2. Documented initial diagnosis of multiple myeloma according to IMWG diagnostic criteria.

3. At least one of the following measurable disease indicators:

   • Serum M-protein ≥ 5 g/L（For IgA and IgD subtypes, it is recommended to use quantitative immunoglobulin measurements instead of M protein）
   • Urine M-protein ≥200 mg/24h
   • Serum free light chain (FLC) test: affected FLC level ≥100 mg/L and abnormal serum FLC ratio (<0.26 or >1.65)

4. Life expectancy ≥3 months.

5. Fertile females and sexually active fertile males must agree to use highly effective contraception (failure rate <1% per year) during the study and for 90 days after the last dose of the investigational drug. For participants in the clinical trial, contraceptive measures must comply with local regulations regarding the use of contraceptive methods. Females and males must agree not to donate eggs (ova, oocytes) or sperm during the study and for 90 days after the last dose of the investigational drug.

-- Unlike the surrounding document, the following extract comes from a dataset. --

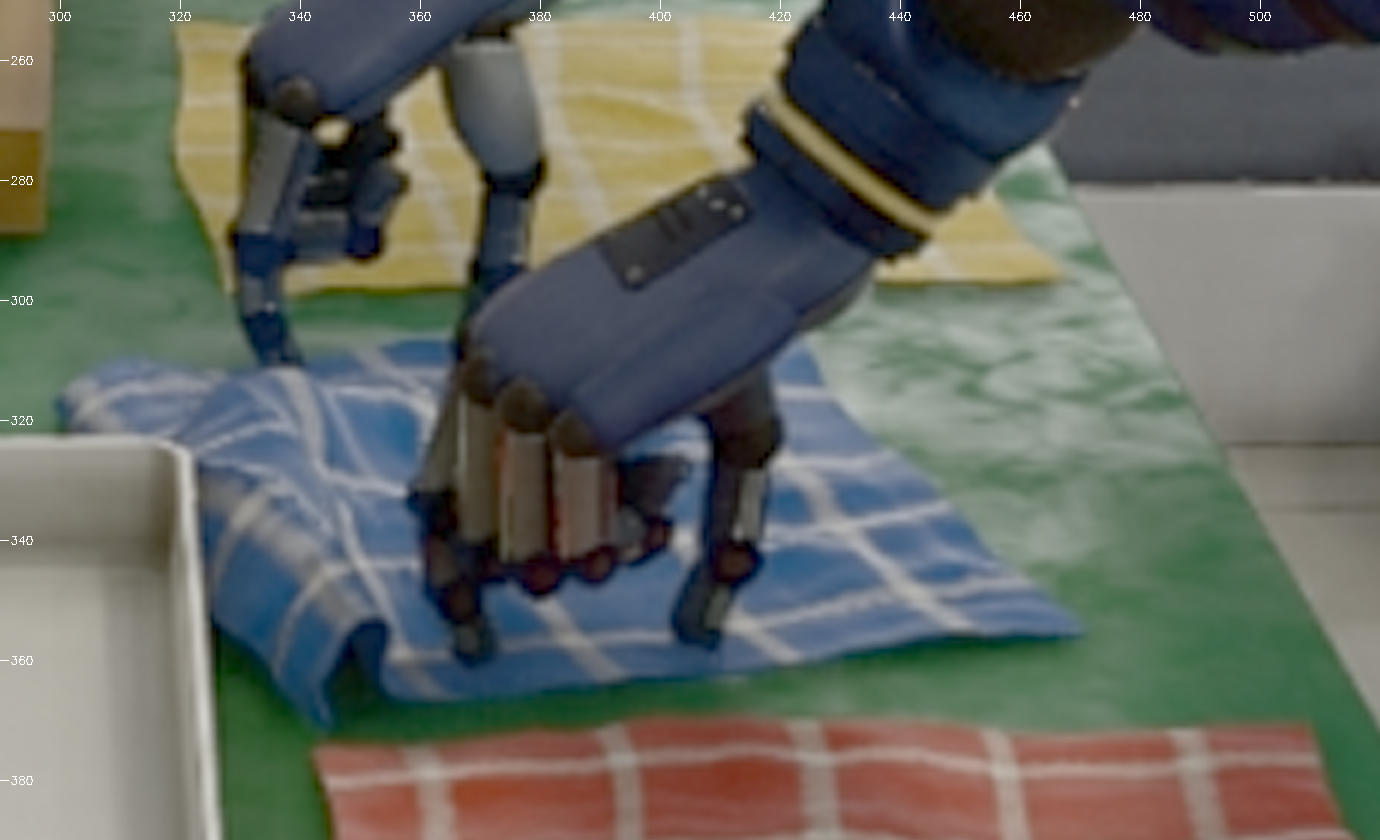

6. Willing and able to comply with the prohibitions and restrictions specified in this protocol.

Exclusion Criteria：

1. Previous treatment with any BCMA-targeted therapy and any GPRC5D-targeted therapy. Patients who have received either BCMA-targeted or GPRC5D-targeted therapy are allowed to participate in the study.
2. Known active CNS involvement or exhibits clinical signs of meningeal involvement of multiple myeloma.
3. Spinal cord compression that leads to limited self-care ability occurs within six months prior to informed consent or is expected to occur in the near future.
4. Have history of primary immunodeficiency.
5. Have history of organ transplantation.
6. Have received allogeneic hematopoietic stem cell transplantation within 6 months before the first administration of the study drug, or have received autologous stem cell transplantation within 3 months before the first administration of the study drug.